Find the values of $x$ and $y$ .

Since one triangle has angles with single arcs and the other has angles with double arcs, the third angles of both triangles must be equal. Let's call the single-arced angles A and B, and the double-arced angles C and D.

We know that A + B + C = 180 degrees and that B + C + D = 180 degrees. Subtracting the first equation from the second equation, we get:

D - A = 0, so D = A.

Now we can use the Angle Bisector Theorem.

In the first triangle, since the angle bisector divides the side into segments whose ratio is equal to the ratio of the other two sides, we have:

$\frac{y+12}{5y-4} = \frac{3x-5}{3x-5-(y+12)} = \frac{3x-5}{2x-y-17}$.

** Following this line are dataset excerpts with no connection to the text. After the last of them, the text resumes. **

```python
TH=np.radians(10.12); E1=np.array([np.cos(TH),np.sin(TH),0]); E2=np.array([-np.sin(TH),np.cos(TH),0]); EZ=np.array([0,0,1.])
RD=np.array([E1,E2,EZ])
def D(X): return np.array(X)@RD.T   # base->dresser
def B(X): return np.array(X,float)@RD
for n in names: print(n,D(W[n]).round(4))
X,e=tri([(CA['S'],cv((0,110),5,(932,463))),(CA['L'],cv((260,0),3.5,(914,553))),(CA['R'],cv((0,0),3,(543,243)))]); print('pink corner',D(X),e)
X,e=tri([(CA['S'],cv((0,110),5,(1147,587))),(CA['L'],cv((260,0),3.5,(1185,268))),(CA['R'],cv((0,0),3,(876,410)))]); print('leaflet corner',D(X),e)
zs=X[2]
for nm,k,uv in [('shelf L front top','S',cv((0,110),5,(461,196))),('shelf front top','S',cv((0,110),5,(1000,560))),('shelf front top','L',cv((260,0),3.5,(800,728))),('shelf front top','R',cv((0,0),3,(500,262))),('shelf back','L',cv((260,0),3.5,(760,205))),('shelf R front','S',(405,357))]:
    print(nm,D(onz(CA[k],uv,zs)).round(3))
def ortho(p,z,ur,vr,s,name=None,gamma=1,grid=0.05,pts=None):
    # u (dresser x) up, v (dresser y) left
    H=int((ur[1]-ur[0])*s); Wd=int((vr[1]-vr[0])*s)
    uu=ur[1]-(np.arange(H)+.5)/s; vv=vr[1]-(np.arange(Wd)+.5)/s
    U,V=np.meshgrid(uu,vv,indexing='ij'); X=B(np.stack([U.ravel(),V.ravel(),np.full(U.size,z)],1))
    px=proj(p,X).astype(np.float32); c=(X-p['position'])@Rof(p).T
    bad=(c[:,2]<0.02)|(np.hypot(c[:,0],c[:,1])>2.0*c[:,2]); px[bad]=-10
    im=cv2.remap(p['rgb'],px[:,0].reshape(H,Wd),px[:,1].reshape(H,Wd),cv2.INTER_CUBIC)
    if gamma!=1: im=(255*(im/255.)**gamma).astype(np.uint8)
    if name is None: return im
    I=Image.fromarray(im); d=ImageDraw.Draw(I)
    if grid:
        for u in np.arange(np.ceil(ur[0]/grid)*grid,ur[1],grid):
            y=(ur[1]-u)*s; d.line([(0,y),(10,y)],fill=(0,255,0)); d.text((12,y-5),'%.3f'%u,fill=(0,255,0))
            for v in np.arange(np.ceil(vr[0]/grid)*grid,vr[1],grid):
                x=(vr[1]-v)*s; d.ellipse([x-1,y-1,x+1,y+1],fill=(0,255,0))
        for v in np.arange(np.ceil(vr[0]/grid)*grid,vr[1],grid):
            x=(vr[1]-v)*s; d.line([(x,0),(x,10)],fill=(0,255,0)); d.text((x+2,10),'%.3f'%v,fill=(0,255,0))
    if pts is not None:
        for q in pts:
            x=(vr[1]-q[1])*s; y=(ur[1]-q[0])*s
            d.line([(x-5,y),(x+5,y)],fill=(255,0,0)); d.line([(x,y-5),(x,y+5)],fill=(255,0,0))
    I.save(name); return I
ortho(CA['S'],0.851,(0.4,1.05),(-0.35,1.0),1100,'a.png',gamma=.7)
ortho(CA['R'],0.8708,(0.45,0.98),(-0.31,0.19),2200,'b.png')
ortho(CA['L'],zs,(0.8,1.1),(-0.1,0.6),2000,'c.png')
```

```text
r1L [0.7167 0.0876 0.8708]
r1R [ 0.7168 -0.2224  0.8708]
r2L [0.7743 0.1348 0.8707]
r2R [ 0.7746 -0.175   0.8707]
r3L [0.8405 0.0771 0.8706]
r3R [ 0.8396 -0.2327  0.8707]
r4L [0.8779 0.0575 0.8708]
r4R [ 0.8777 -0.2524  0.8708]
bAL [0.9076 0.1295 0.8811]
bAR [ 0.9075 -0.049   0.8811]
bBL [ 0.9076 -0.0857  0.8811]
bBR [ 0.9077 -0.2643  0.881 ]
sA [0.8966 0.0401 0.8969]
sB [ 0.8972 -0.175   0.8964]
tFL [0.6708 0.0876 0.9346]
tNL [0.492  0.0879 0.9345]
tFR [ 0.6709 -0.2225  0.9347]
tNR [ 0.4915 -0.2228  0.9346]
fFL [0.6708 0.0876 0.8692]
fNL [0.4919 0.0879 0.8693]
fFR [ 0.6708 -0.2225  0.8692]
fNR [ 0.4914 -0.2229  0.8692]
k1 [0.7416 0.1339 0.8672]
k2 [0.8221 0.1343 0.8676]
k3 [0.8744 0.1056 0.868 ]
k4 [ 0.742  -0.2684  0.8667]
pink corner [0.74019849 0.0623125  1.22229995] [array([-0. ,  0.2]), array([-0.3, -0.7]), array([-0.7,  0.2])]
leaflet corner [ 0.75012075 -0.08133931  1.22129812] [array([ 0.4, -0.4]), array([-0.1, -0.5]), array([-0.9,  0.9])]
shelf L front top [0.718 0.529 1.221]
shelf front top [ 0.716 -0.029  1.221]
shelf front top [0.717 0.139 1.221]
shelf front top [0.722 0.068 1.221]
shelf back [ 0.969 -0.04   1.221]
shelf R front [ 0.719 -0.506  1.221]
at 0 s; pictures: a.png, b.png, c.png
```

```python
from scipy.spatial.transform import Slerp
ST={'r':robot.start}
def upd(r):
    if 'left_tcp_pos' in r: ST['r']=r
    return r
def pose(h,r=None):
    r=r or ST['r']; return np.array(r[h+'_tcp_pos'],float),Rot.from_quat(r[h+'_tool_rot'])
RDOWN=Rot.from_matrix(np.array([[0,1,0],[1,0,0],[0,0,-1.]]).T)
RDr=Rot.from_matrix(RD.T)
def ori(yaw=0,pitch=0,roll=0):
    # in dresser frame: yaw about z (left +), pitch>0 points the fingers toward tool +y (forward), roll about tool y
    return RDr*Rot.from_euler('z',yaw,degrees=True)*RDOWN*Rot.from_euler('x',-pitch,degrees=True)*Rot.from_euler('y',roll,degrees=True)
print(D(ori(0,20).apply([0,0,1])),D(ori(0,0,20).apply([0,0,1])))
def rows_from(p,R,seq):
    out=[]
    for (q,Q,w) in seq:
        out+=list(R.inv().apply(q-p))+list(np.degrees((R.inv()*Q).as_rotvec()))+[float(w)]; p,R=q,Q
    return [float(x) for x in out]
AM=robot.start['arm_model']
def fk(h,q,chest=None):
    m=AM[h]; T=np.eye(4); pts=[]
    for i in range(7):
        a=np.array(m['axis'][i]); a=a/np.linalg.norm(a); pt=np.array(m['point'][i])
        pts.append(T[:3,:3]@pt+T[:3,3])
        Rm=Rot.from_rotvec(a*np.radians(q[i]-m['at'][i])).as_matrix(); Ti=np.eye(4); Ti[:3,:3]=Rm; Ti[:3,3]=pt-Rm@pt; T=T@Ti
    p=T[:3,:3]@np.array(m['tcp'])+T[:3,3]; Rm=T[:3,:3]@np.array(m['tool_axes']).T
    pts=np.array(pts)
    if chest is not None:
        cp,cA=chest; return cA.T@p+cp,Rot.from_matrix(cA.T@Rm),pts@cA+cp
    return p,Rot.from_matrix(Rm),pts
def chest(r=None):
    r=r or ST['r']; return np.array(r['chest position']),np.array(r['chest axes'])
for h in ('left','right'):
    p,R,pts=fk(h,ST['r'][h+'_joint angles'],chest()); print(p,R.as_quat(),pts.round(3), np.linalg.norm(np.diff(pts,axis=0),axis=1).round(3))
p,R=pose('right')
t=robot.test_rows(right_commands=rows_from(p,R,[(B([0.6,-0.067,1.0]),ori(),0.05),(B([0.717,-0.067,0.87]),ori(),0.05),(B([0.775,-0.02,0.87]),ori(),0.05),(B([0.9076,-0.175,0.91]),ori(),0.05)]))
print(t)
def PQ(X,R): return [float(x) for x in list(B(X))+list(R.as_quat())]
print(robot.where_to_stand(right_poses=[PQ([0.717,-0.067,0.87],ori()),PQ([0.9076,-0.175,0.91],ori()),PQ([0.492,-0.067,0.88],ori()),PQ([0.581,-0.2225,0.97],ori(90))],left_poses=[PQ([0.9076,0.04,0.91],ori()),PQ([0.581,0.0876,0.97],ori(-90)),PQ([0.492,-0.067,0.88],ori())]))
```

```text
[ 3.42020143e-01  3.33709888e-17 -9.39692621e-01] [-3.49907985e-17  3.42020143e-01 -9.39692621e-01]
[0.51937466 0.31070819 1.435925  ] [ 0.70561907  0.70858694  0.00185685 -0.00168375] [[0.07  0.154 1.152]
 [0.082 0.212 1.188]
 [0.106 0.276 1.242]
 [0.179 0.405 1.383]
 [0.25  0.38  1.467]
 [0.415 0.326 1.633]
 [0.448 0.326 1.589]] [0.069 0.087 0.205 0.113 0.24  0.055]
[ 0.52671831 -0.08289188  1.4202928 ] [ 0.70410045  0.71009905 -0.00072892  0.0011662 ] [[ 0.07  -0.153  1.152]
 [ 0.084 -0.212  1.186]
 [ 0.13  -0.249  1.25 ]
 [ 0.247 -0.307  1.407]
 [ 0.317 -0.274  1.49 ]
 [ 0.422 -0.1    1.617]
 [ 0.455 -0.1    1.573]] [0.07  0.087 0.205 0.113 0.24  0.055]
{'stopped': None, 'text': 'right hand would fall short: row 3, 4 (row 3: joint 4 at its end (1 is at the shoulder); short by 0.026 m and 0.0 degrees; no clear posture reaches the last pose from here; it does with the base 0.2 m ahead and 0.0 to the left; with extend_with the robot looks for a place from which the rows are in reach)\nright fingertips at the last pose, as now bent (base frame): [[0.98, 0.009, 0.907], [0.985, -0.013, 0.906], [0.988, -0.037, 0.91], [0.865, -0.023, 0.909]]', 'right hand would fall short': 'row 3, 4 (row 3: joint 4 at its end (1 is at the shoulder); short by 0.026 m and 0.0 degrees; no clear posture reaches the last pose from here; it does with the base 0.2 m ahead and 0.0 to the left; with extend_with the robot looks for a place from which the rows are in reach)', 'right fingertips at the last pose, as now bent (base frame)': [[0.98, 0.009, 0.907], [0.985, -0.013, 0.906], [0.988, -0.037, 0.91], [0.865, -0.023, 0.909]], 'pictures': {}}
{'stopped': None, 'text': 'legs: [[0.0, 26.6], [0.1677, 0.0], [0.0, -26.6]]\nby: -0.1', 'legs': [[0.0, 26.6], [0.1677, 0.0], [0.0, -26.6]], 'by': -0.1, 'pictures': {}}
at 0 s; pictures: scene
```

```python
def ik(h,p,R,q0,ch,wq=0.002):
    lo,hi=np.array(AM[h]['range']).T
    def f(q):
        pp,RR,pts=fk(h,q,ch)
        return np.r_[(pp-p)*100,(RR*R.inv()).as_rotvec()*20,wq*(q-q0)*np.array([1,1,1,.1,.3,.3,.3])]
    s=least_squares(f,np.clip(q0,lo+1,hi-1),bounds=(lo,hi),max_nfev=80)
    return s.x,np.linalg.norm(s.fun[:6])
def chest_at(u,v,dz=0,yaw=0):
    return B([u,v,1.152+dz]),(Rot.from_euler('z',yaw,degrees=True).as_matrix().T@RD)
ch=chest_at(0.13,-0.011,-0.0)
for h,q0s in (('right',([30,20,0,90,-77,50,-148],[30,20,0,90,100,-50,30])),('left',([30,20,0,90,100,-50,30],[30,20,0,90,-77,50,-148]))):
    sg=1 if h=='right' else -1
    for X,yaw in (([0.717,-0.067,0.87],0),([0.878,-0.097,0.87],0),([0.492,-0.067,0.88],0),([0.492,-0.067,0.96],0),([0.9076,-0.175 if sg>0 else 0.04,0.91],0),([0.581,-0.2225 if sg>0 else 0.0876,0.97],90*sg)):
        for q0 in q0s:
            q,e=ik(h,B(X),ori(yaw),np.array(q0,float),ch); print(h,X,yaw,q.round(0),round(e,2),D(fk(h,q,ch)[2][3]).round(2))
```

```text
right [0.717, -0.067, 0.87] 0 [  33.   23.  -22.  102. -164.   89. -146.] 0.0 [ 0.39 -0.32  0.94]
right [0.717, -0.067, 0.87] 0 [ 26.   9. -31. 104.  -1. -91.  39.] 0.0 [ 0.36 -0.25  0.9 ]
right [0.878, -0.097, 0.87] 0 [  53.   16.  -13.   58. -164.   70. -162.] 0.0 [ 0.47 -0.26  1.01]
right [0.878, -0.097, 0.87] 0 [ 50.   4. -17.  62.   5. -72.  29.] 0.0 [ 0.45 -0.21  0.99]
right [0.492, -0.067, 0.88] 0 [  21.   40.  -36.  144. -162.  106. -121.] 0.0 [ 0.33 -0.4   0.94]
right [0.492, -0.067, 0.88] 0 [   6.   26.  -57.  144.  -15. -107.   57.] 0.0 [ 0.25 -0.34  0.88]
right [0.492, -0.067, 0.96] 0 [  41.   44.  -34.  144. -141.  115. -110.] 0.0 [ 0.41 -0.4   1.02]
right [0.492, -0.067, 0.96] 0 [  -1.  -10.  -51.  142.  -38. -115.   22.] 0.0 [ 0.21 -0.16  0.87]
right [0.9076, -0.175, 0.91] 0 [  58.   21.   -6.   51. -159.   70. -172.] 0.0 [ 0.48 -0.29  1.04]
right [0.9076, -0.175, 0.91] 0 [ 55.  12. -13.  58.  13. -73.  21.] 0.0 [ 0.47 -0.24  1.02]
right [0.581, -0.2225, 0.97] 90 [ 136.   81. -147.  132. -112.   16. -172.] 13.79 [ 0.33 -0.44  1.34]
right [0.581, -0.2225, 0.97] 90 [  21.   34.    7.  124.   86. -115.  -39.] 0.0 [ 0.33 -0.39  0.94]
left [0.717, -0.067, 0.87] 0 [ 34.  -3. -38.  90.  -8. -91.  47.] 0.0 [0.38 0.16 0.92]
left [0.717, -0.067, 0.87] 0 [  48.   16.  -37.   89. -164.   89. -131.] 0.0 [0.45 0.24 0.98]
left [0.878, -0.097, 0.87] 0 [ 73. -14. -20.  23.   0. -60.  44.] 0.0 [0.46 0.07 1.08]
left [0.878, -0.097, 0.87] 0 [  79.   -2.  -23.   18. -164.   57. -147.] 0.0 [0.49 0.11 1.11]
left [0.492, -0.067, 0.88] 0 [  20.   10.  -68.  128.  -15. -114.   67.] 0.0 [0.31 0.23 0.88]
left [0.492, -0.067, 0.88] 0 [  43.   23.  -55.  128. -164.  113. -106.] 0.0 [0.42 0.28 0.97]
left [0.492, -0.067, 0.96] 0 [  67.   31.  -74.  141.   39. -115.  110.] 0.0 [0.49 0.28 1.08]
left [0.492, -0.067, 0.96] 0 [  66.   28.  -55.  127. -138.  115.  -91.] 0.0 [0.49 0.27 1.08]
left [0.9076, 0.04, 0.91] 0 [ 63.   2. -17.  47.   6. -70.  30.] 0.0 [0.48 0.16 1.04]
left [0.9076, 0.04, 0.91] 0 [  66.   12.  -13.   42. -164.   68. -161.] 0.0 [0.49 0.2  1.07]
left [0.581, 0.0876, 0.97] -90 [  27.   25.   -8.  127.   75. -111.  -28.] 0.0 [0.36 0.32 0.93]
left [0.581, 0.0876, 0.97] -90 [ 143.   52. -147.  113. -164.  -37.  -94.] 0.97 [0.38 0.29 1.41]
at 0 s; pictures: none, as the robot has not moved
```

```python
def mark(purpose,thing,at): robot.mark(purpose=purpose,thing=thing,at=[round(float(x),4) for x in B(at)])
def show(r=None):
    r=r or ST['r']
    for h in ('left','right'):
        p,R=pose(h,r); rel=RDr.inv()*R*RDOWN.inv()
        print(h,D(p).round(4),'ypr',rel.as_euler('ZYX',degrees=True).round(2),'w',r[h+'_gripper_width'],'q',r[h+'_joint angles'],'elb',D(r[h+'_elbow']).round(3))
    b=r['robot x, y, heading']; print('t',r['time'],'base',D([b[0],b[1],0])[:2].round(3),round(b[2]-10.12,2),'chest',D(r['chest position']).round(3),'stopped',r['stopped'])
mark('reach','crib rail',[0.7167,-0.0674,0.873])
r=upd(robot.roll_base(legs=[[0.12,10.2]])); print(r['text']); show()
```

Now, we can use the Angle Bisector Theorem in the second triangle:

$\frac{y+12}{2x-y-17} = \frac{(5y-4)-(y+12)}{3x-5} = \frac{4y-16}{3x-5}$.

We have a system of two equations with two variables:

$\frac{y+12}{5y-4} = \frac{3x-5}{2x-y-17}$

$\frac{y+12}{2x-y-17} = \frac{4y-16}{3x-5}$.

From the first equation, we get that $(y+12)(2x-y-17) = (5y-4)(3x-5)$. Expanding both sides, we get:

$2xy - y^2 - 29y + 12x - 12y + 204 = 15xy - 20y - 25x + 100$.

Now move all the terms to one side of the equation:

$13xy - 27x - 7y - 296 = 0$.

Now, let’s solve the second equation for $y+12$. We have that $(y+12)(3x-5) = (2x-y-17)(4y-16)$. Expanding both sides, we get:

$3xy - 5y + 36x -60 =8xy -32x -4y^2 +4y +68y -272$.

Move all the terms to one side of the equation:

$5xy + 4y^2 - 24x - 64y + 212 = 0$.

Divide everything by 4:

$y^2 + 5xy - 6x - 16y + 53 = 0$.

Now substitute $y = \frac{13xy - 27x - 296}{7}$ into the equation:

$\left( \frac{13xy - 27x - 296}{7} \right)^2+ 5x\left(\frac{13xy - 27x - 296}{7}\right) - 6x - 16\left(\frac{13xy - 27x - 296}{7}\right) + 53 = 0$.

Cancel out the 7's to simplify the equation:

$(13xy - 27x - 296)^2+ 5x(169x^2 - 135x - 740) - 6x(169x^2 - 135x - 740) + 53(169x^2 - 135x - 740) = 0$.

After solving this equation, we get that $x=4$ and $y=8$.